Krizler bir fırsattır, fakat kimin için? Bu ifade şimdiye dek kapitalistler için kullanılagelmiştir. Şöyle ki, krizler anlık olumsuzluktur, fakat ilerisi için piyasanın ve işlerin açılması ve karların yükselişi işaretidir. Sermaye için geçerli bu ifadenin emek cephesine verebileceği pay var mıdır? Olabilir, fakat bu paydan sermaye cephesi söz etmez, hatta elinden gelirse, zırnık dahi koklatmaz. Krizi emek cephesinden de tarihsel bir fırsat, hatta avantaj olarak göremez miyiz? Bugün, ortaya koymak ve olabildiğince yanıtlamak istediğim soru bu.
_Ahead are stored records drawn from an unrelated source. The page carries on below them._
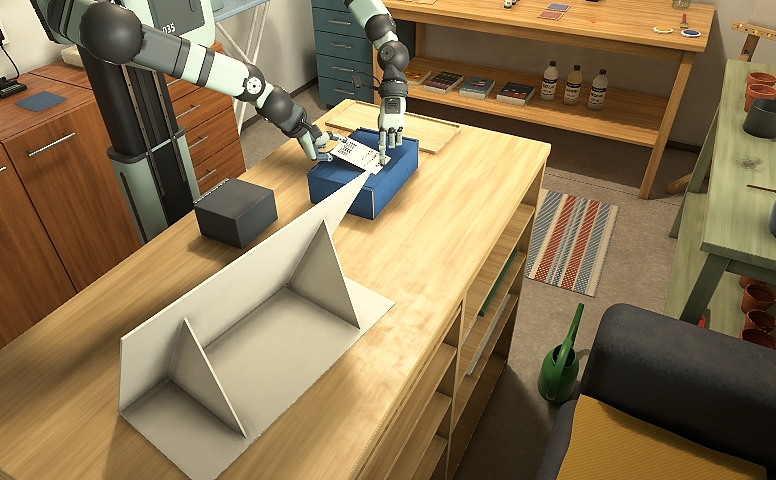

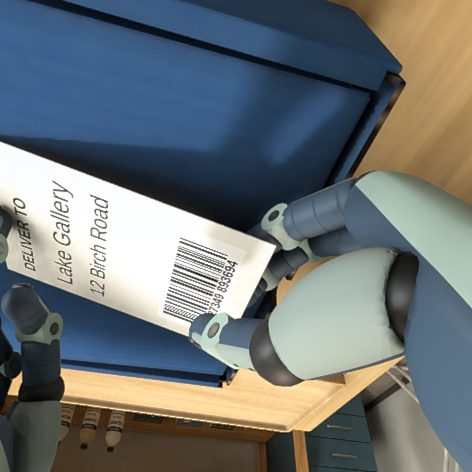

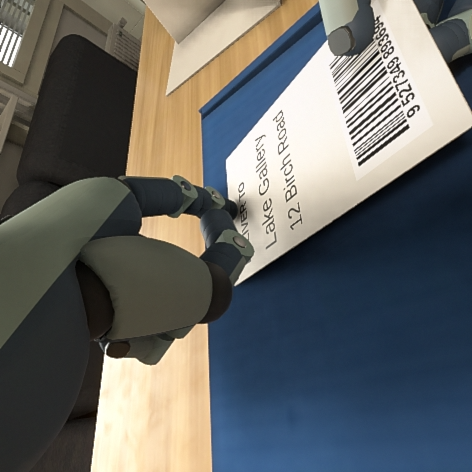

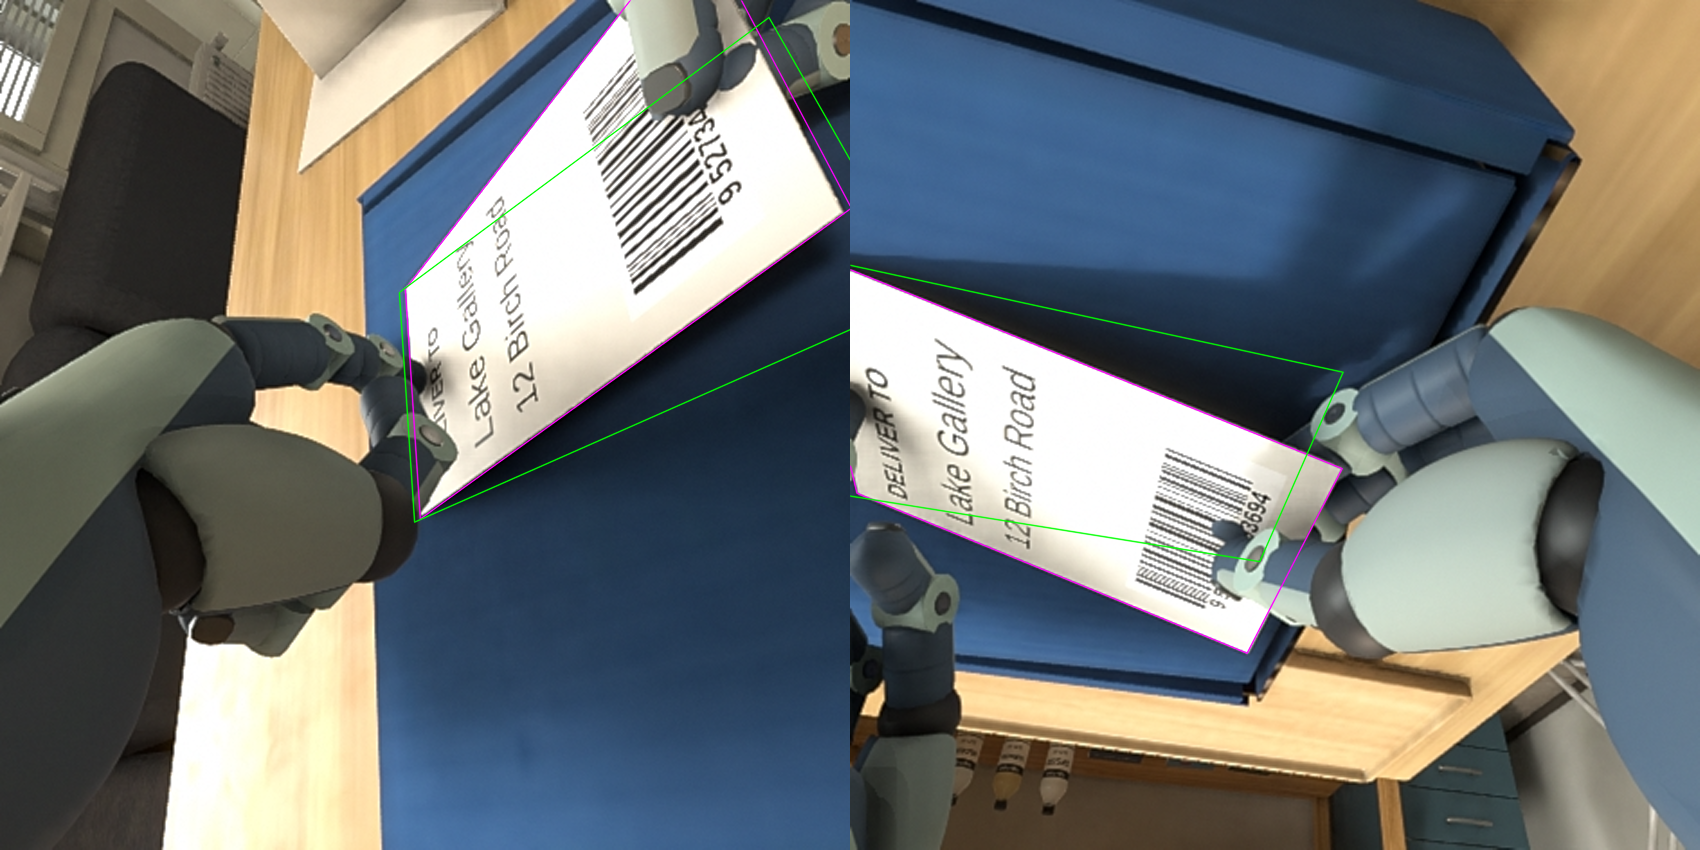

Hemen yanıtımı vereyim. Kriz dönemleri sermayeden çok emek cephesi için harika bir fırsattır. Üstelik kriz dönemleri sermaye için konjonktürel fırsat iken, emek cephesi için hem konjonktürel, hem de etkisi uzun döneme yayılı kronik bir fırsattır. Şunu demek istiyorum ki, kriz döneminde sermaye biraz atak davranarak yatırım yapıp, krizden çıkışta yatırımlarının getirisini toplayabilir. Bu durum sermaye için kısa vadeli ve bir seferlik bir kazançtır. Kriz sonrasında normal süreçte sermayenin satışları ve karlılık durumu normal düzeyine geriler. Emek için durum hem kısa dönem hem de uzun dönem olarak farklıdır. Kriz dönemlerinde emek cephesi işsizlikle ve yoksullukla boğuşurken bu bataktan çıkma yollarını araştırır, zorlar. Kriz bataklığından çıkış mücadelelerinde emek cephesinde iki süreç oluşur. Birincisi emek cephesi, birleşerek bir cephe olma ve oluşturma bilincine ulaşır. Kriz, sermaye cephesini bölerken, emek cephesini birleştirir. İkincisi, birleşen ve mücadele eden emek cephesi, uzun dönemde mücadele ruhu ve deneyimi kazanır. Devamlı mücadele ruhu ve deneyimi kazanan emek, zamanla mücadelesini sadece sermayeye karşı değil, sermayenin icadı mülkiyet ilişkisine, yani sisteme karşı yaptığının farkına varır. Sistem farklılığı emek cephesini sadece sisteme değil, aynı zamanda sistemin asalak temelleri dincilik ya da gericiliğe karşı da mücadele ettiği bilincine ulaştırır. Emek mücadelesi bütünsel bir kalkışa geçtiği zaman, emek cephesi devlet yapısını tanır ve devletin kimin yanında olduğu idrakiyle, mücadele sloganlarında hedefe sermayenin paravanı devleti değil, bizzat sermayeyi koyar. Bu safha, emeğin tarihsel yürüyüşünde çok ciddi bir aşamadır.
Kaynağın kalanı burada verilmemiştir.